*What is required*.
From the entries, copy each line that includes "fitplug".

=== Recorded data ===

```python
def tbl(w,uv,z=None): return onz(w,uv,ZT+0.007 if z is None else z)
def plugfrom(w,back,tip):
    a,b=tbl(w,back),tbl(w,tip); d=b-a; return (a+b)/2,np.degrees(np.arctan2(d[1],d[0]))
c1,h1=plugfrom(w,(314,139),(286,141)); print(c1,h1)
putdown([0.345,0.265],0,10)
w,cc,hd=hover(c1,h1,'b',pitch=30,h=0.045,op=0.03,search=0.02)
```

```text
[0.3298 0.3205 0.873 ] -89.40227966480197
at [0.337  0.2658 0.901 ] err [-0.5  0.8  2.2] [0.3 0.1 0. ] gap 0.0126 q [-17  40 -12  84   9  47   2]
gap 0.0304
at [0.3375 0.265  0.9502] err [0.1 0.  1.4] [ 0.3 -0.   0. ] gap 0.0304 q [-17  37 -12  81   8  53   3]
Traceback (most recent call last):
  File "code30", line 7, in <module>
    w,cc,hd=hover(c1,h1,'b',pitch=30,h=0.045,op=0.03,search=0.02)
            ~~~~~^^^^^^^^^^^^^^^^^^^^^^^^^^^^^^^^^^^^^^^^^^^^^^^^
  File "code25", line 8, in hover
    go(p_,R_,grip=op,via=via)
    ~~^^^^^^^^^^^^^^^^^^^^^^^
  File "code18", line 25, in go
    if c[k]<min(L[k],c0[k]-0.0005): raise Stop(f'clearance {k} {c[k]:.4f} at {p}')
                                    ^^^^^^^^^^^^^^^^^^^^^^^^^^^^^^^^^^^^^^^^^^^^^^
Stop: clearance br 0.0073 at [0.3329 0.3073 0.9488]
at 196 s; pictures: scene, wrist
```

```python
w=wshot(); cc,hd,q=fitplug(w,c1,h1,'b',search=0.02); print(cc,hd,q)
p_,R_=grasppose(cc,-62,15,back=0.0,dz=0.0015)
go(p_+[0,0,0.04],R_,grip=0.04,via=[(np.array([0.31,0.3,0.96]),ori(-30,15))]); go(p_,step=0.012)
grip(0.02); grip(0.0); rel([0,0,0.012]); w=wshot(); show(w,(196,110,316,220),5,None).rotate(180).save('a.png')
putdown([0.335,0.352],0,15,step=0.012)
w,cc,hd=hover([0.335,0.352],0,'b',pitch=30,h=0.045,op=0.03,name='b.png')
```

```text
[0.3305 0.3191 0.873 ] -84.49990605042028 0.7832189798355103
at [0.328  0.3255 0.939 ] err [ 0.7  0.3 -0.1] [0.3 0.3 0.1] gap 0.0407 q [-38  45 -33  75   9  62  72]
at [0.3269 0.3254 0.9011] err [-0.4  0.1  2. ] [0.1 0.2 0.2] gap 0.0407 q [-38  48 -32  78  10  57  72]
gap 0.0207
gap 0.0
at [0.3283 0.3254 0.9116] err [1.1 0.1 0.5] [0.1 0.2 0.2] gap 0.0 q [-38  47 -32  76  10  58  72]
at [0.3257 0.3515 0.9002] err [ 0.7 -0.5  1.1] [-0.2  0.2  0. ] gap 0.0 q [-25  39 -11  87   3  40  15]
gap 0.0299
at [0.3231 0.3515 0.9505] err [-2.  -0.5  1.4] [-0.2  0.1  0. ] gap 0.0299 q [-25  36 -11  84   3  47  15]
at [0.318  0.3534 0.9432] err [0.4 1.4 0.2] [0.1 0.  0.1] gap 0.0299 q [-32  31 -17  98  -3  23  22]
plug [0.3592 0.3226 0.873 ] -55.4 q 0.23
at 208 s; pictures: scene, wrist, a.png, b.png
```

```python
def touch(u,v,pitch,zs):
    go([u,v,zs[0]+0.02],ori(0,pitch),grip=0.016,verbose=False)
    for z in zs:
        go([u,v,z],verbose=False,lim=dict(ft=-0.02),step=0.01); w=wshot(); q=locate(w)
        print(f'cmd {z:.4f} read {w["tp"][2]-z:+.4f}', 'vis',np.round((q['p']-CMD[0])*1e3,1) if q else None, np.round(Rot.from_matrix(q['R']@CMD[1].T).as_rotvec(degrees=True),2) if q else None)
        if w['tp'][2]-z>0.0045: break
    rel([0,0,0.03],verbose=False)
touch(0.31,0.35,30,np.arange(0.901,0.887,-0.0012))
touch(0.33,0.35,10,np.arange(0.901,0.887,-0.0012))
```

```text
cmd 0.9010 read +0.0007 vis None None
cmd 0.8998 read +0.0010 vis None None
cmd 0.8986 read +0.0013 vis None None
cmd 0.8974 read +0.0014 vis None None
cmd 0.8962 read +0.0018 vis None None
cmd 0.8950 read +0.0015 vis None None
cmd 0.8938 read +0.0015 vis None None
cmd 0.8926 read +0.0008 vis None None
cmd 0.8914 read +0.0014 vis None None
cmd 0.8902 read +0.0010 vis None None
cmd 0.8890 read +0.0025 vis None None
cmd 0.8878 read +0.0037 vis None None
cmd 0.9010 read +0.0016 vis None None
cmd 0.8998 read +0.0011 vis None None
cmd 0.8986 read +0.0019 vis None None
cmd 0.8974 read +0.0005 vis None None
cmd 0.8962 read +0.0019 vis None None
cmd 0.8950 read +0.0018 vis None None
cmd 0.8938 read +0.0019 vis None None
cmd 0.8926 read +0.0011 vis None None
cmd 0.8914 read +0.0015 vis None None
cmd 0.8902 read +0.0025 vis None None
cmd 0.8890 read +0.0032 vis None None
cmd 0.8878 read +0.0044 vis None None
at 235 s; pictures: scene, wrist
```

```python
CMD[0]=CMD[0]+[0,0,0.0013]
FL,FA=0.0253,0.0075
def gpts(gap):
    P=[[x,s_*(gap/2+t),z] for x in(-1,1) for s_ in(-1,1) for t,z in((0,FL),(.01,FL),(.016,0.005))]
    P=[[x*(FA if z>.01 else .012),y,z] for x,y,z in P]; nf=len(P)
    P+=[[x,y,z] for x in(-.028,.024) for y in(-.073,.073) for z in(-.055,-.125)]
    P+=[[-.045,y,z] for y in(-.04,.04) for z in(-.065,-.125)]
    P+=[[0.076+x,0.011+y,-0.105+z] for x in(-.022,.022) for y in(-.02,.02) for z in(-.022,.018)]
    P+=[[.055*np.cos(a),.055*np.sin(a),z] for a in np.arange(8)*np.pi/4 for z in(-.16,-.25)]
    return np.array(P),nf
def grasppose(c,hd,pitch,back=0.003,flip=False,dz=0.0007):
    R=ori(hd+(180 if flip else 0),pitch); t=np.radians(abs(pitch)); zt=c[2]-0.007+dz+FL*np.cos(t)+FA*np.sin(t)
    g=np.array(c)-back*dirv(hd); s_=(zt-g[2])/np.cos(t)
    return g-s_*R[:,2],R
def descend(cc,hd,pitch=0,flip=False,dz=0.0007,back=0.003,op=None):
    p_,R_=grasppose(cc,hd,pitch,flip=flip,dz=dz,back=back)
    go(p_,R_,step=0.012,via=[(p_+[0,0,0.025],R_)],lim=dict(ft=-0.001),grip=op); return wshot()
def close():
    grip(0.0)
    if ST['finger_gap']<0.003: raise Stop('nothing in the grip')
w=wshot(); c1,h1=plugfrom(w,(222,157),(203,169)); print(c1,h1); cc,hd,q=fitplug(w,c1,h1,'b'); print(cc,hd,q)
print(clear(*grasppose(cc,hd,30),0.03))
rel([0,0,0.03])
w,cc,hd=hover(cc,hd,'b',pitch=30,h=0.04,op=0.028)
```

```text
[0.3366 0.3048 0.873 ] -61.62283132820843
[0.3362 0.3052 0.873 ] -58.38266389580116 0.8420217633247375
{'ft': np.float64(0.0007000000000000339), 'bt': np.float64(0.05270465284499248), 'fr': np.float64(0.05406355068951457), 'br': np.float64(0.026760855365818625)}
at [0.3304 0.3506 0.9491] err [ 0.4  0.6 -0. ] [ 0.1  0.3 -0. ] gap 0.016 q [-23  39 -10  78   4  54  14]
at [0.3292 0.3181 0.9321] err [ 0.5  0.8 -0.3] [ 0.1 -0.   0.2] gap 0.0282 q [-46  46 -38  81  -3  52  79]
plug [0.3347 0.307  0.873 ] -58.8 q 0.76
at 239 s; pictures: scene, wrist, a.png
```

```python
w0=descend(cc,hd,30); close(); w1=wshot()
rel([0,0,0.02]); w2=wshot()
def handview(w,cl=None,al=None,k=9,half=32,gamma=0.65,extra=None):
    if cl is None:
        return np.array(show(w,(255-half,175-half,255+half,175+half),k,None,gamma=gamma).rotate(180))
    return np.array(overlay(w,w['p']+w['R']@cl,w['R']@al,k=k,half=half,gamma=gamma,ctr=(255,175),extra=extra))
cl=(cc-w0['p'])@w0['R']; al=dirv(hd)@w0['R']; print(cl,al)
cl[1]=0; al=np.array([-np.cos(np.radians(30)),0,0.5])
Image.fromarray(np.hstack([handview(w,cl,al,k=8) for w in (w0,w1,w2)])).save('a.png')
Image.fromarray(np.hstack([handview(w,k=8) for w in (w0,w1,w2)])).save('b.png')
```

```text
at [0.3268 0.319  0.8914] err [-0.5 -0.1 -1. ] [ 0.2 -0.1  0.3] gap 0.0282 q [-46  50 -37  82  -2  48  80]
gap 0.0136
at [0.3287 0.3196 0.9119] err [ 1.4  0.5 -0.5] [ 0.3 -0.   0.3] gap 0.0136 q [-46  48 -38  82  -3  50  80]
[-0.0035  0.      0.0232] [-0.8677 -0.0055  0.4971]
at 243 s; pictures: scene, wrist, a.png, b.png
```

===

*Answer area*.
w=wshot(); cc,hd,q=fitplug(w,c1,h1,'b',search=0.02); print(cc,hd,q)
w=wshot(); c1,h1=plugfrom(w,(222,157),(203,169)); print(c1,h1); cc,hd,q=fitplug(w,c1,h1,'b'); print(cc,hd,q)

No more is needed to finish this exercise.